— Ты что задумал?
— Разве не понятно? Судить надо виновных. А детей среди душегубов я не видел.
Тверд с сомнением задумался, кивнул:
— Хорошо. Тогда позволь мне закончить.
Мечислав пожал плечами, нащупал серьгу под рубахой.
Мужики вышли из ворот, кряжистые, косолапые, хмурые, словно с похмелья, выстроились перед братьями. Тверд дал коня на полкорпуса:
— Кто живёт здесь дольше девяти лет, в сторону!
Мужики переглянулись, пожали плечами, восемь человек отошли в указанное место. Бородатая харя посмотрел на толпу оставшихся, поманил пальцем:
— Эй, Черныш! Чего ж ты себя из старожилов в новички записал? Не видишь, княжичи за долгом пришли? Уж ли, недоплатишь? Всю ведь деревню спалят. Руби, княжичи. Вина на нас перед вами. Об одном прошу, деток с жёнами пожалейте. Как узнал, что вы живы, ждать начал.
— Ждать? Не боишься смерти?
— Отбоялся. Я себя уже лет пять назад казнил за твоего отца. Руби, княжичи, не томите душу.
часть вторая
Золотые слова:
— Две серьги — одна голова!
(Густав Меттлерштадский. «Слово о Мечиславе…»)
Глава первая
Доннер
Несмотря на поздно закончившийся пир, Мечислав и сегодня открыл глаза ни свет, ни заря. Глубоко вздохнул, открыл глаза, и сразу же услышал крик бешеной птицы.
— Змей бы их, сволочей, побрал! Орут, будто их режут!
Обычная присказка подняла настроение и скинула остатки сна. Э, брат, да ты в палате на лавке заснул!

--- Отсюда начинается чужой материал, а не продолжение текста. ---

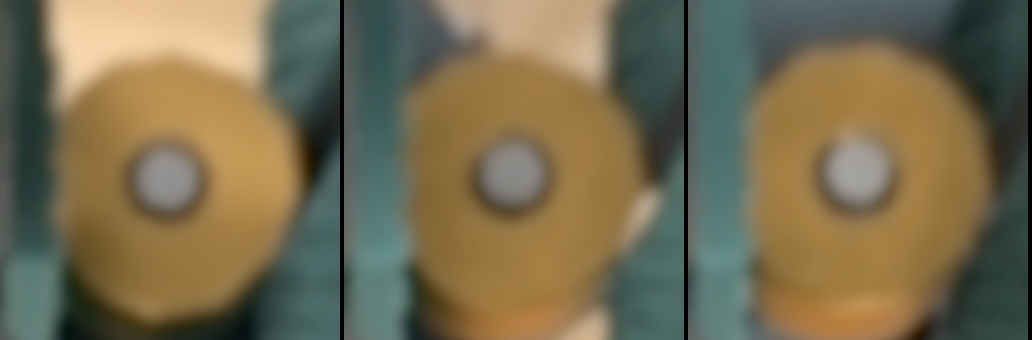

В памяти начало всплывать, как перед балконом угрюмые воины накачивались хмельным, как девки, что попроще, их успокаивали, а самых недовольных княжьим решением, отводили куда-то. Наверное, потолковать на своём, бабьем языке. Змеев сотник смотрел на всё это с холодной улыбкой. Видно, распознал нехитрый план князя. Деньги у наёмников есть, земли Мечислав даст, девки вон, на шею вешаются, чего ещё нужно? Понятно, кто-то захочет идти дальше — древнейшая жажда путешествий довела человека от океана до Восточных Степей, и пока они не закончатся, путнику будет куда отправиться. Но таких непосед и отпустить не жаль — пусть идут. Его, Мечислава, путь завершён. Он в Кряжиче, а больше ничего и не надо.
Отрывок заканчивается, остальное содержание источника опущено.